I refocus my attention. There’s another flash. It’s the attic in the Haven. I see Pat talking to Tomas. She touches his shoulder and then bends down to affix a bracelet around his ankle. She lifts a small GPS unit from the bed and turns it on and then smiles at Tomas. The vision fractures and light pours in from all
directions. I try to open my eyes but they’re stuck together. I scream and clutch at my forehead as something begins to gnaw hungrily through my brain.

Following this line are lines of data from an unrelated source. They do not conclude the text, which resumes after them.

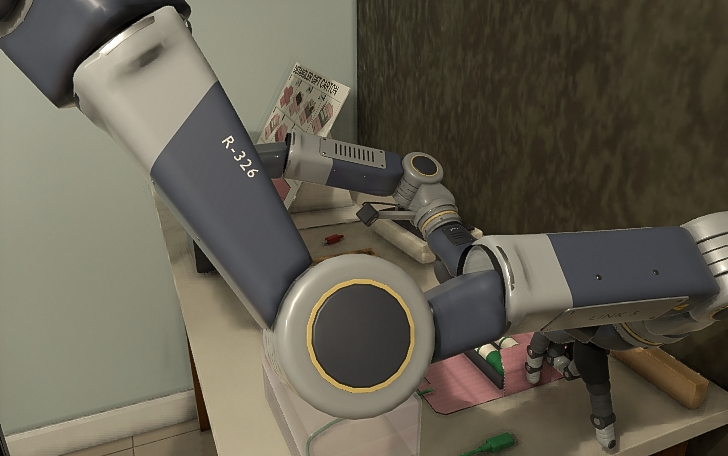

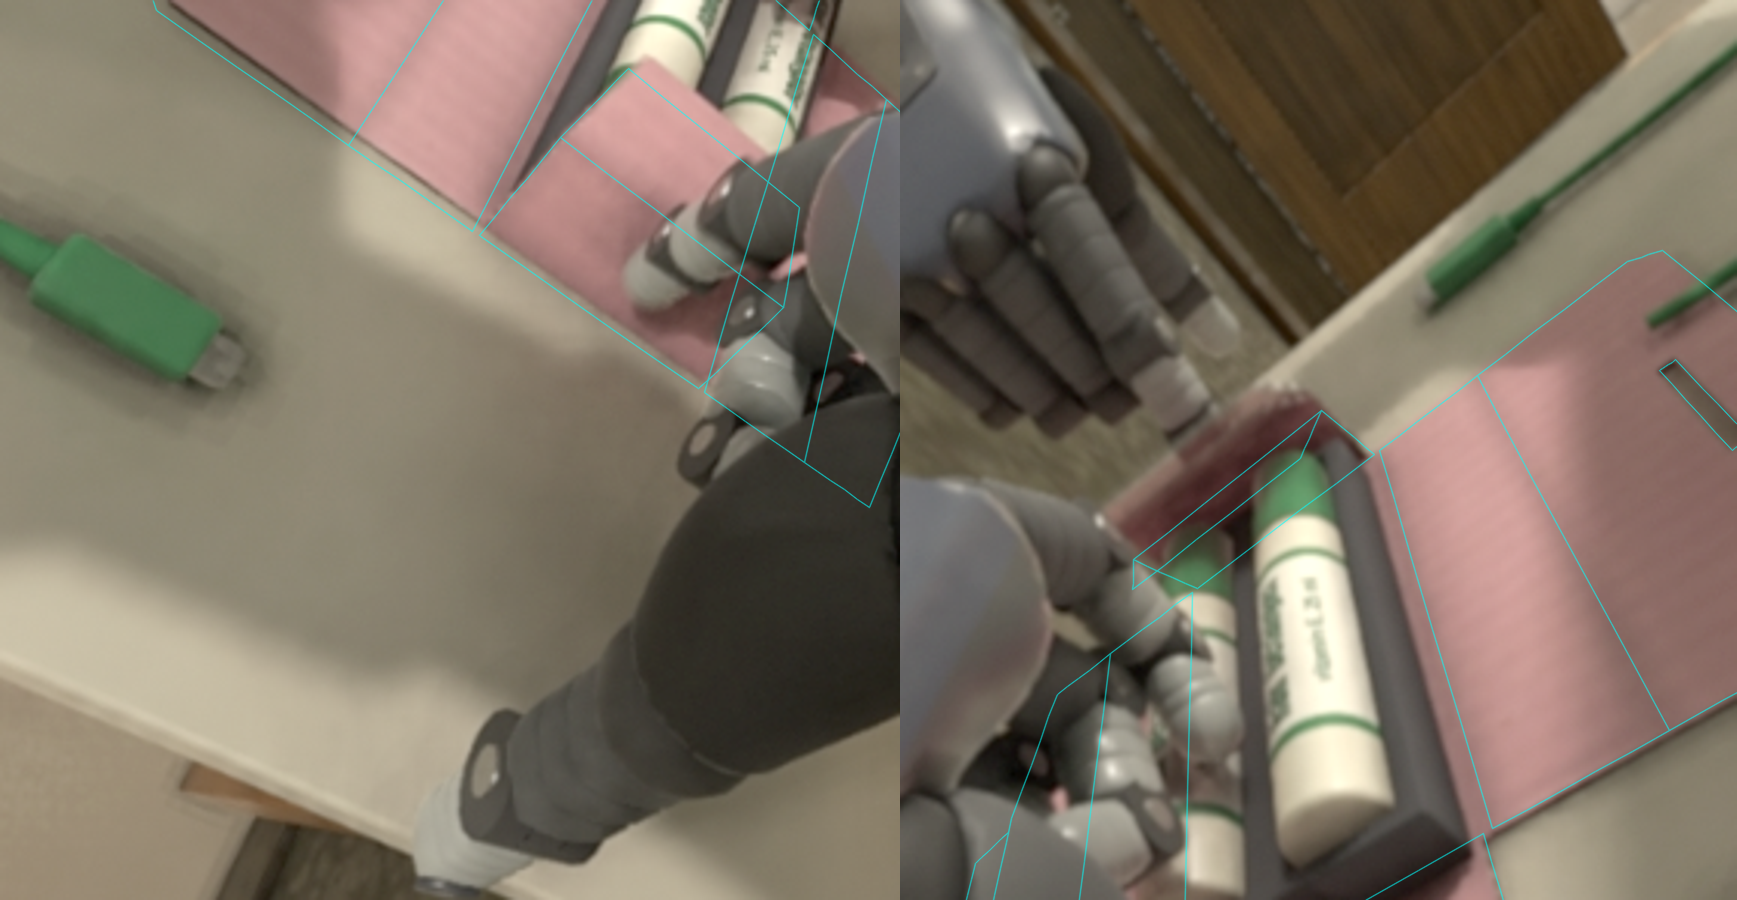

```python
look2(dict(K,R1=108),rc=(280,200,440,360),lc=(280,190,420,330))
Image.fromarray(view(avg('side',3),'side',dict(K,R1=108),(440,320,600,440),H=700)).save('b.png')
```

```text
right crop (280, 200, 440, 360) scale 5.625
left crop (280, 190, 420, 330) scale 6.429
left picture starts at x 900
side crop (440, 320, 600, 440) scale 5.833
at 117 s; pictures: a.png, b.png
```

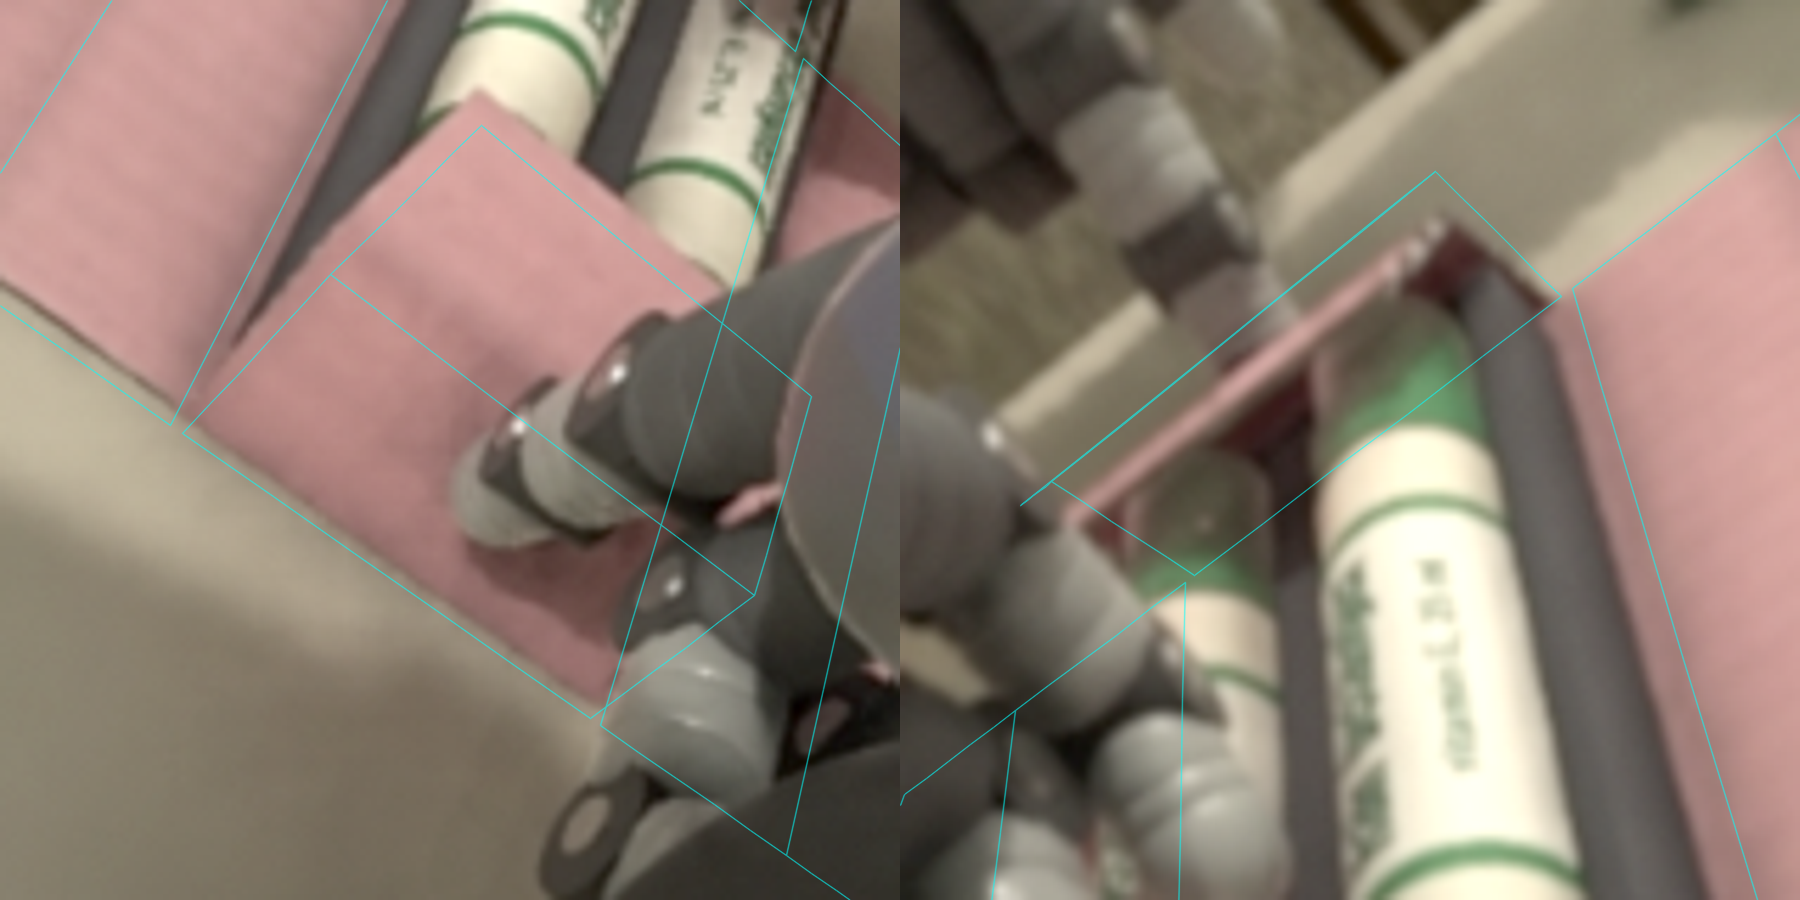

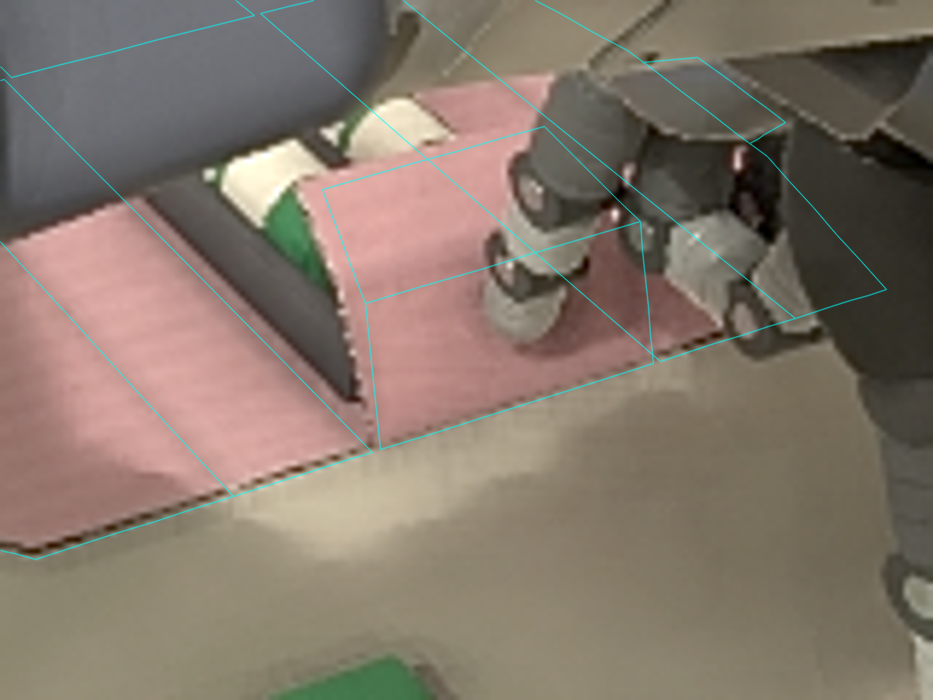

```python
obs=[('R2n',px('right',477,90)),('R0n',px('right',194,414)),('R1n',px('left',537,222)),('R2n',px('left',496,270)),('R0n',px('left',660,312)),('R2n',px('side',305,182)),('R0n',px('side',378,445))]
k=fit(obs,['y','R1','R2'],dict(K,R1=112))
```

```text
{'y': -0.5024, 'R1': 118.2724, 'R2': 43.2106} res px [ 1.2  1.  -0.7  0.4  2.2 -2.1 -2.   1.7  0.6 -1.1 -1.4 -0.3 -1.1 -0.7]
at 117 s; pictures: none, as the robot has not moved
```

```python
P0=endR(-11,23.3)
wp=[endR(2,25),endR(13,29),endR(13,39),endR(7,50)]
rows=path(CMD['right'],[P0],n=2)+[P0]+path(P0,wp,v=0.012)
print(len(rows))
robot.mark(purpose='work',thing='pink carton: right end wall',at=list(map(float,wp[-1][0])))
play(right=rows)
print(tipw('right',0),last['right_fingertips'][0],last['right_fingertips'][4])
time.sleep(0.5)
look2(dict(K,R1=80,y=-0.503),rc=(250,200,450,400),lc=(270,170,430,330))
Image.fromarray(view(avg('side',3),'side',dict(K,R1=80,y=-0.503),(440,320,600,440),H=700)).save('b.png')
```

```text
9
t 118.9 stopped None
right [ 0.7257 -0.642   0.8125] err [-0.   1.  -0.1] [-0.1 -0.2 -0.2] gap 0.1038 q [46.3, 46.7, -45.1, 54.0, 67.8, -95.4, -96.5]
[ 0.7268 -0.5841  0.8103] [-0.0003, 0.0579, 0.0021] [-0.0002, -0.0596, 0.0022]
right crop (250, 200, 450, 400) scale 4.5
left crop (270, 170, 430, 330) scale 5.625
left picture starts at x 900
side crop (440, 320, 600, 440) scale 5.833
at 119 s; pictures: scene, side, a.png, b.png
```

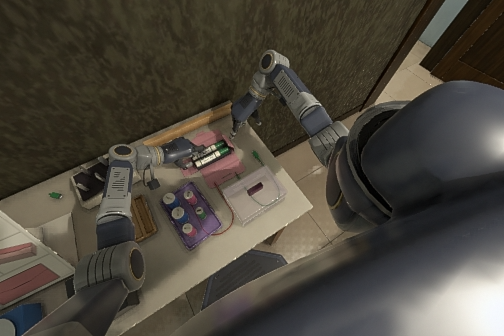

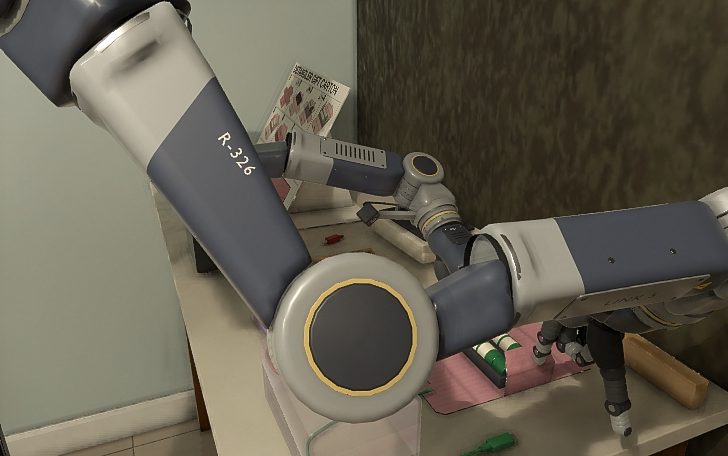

The magistrate and I are going to have a baby. He is a kind man, not handsome, but kind to me. I understand that we can’t be married. In this world I’m a servant and he is the master. I hope that my father would understand. It has been two years since I’ve come here and the magistrate’s affections have been difficult to ignore. He gives me presents and makes sure I’m treated well.
‘You are a pretty girl,’ he says to me. He runs a scarred hand through his grey hair. ‘Have you had any more dreams?’ he says with a smile. I shake my head. ‘Ah, what a pity,’ he says touching my face. ‘I’m something of a student of dreams and yours seem so interesting.’ I’ve never told him any of my dreams but he seems insistent that I have them.
‘You’re going to have my child,’ he says with a smile and touches my growing belly. ‘A child that will have the blood of a Siener in it. I hoped to learn more about your people and their gifts.’
I smile and try to look dumb. ‘I can’t do what my uncle and father could do,’ I say.
‘Oh, come, child,’ he says. ‘You’re being modest. Perhaps if I tell you my secret, you’ll tell me yours? Come.’
He turns to walk down the long corridor that runs down the middle of the house. I follow him. We enter his study and he turns to lock the door behind us. The room is sparse and simple. I have never been in here but I expected it to be more impressive; something that befits an important man like the magistrate. It doesn’t look like he spends much time here.
He doesn’t sit down but rather bends over to pull open a cellar door that is set into the floor. He smiles at me. ‘After you,’ he says, gesturing toward the stone steps that descend into the darkness.
‘Where are we going?’ I say.
‘To my secret,’ he says.
I step forward and he hands me a candle – the flame sputtering and flickering like my heart. I step down into the darkness, holding the candle in front of me like a charm against evil. I can feel the magistrate close behind me.